Richard Hanania delivers a provocative thesis that reframes the transatlantic wealth gap not as a tale of innovation culture or tax policy, but as a story of labor market rigidity. While many analysts point to energy costs or research spending, Hanania argues that the true differentiator is the sheer cost of letting go, a factor that stifles the very experimentation required for modern economic dominance.

The Cost of Staying Still

Hanania begins by dismantling the assumption that the United States is a general paradise of economic freedom. He notes that while the U.S. ranks 27th globally in overall economic freedom, it sits at 3rd in labor freedom specifically. This distinction is crucial. "Americans do much better than Europeans, but the US is not clearly economically freer in most areas," he writes, forcing the reader to isolate labor policy as the primary variable. The author's logic is compelling: if the U.S. outperforms Europe despite similar regulatory burdens in housing and taxes, the divergence must lie elsewhere. He posits that labor laws are not just bureaucratic hurdles but active mechanisms that "hold Europe back" by creating a status quo bias.

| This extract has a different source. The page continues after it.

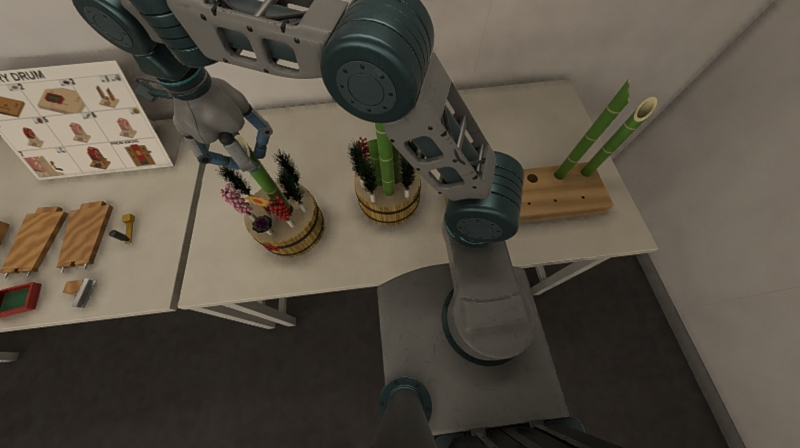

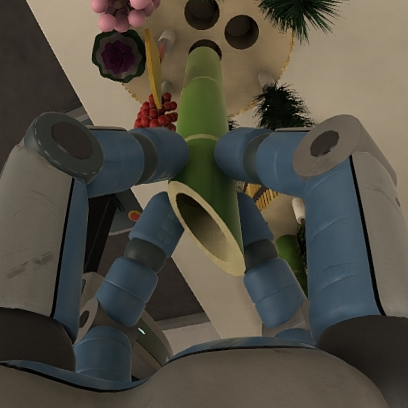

Labor freedom is the best explanation for the us-europe income gap

The argument gains traction when Hanania contrasts the regulatory environments of California and Europe. He points out that California shares many of Europe's perceived economic sins—high energy prices, expensive housing, and high taxes—yet remains the global hub for tech giants like Tesla and Waymo. "What really sets Europe apart from states like California is different," Hanania asserts. "Relative to income, it costs large companies four times more to lay off Germans and French than American workers, a difference arising entirely from different regulatory approaches." This comparison effectively strips away the usual excuses regarding national culture or research investment, isolating the legal framework as the decisive factor.

"By American standards, a European business has to be exceptionally confident that it will want an employee for a long time before hiring them."

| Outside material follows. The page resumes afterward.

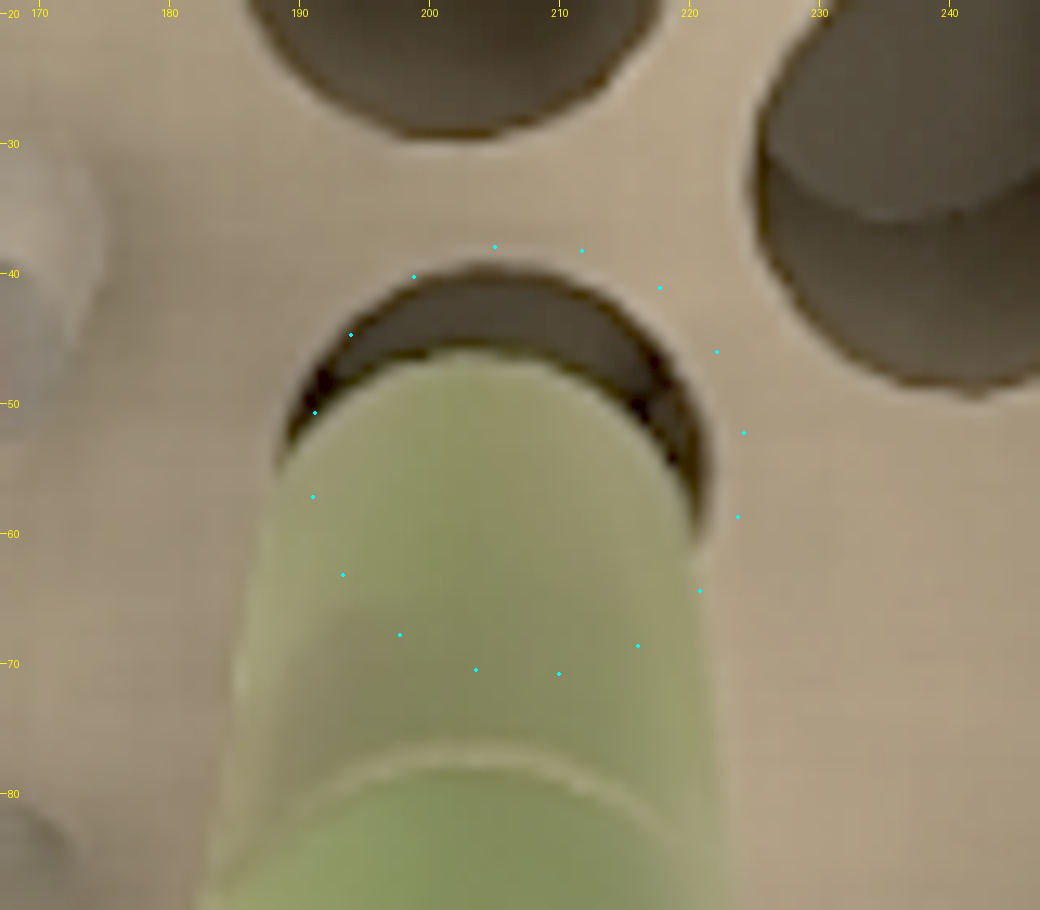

This observation highlights a fundamental shift in corporate behavior. In Europe, the risk of hiring is so magnified that companies become risk-averse, preferring stability over growth. Hanania illustrates this with the example of severance costs, noting that in the U.S., the cost per employee laid off is roughly seven months of salary, whereas in Spain, it balloons to 62 months. The disparity is so extreme that companies often resort to paying employees to leave voluntarily, a phenomenon he describes with biting irony: "You'd rather they do nothing for four years and eat their salaries than get all the work they produce over that time period and then have to keep paying them for work in years 5+."

The Mechanics of Rigidity

Hanania moves beyond abstract economics to detail the specific legal architectures that enforce this rigidity. He draws on the German Kündigungsschutzgesetz (Protection Against Dismissal Act) to show how the state effectively takes over the hiring and firing decision. Under this system, employers cannot simply choose who leaves; they must rank employees by age, tenure, and family obligations. "Employers cannot choose who leaves: they must rank employees by age, years of service, family maintenance obligations, and degree of disability, and then prioritize dismissing those with the weakest social claim to the job," he explains. This removes managerial discretion, turning a business decision into a bureaucratic calculation.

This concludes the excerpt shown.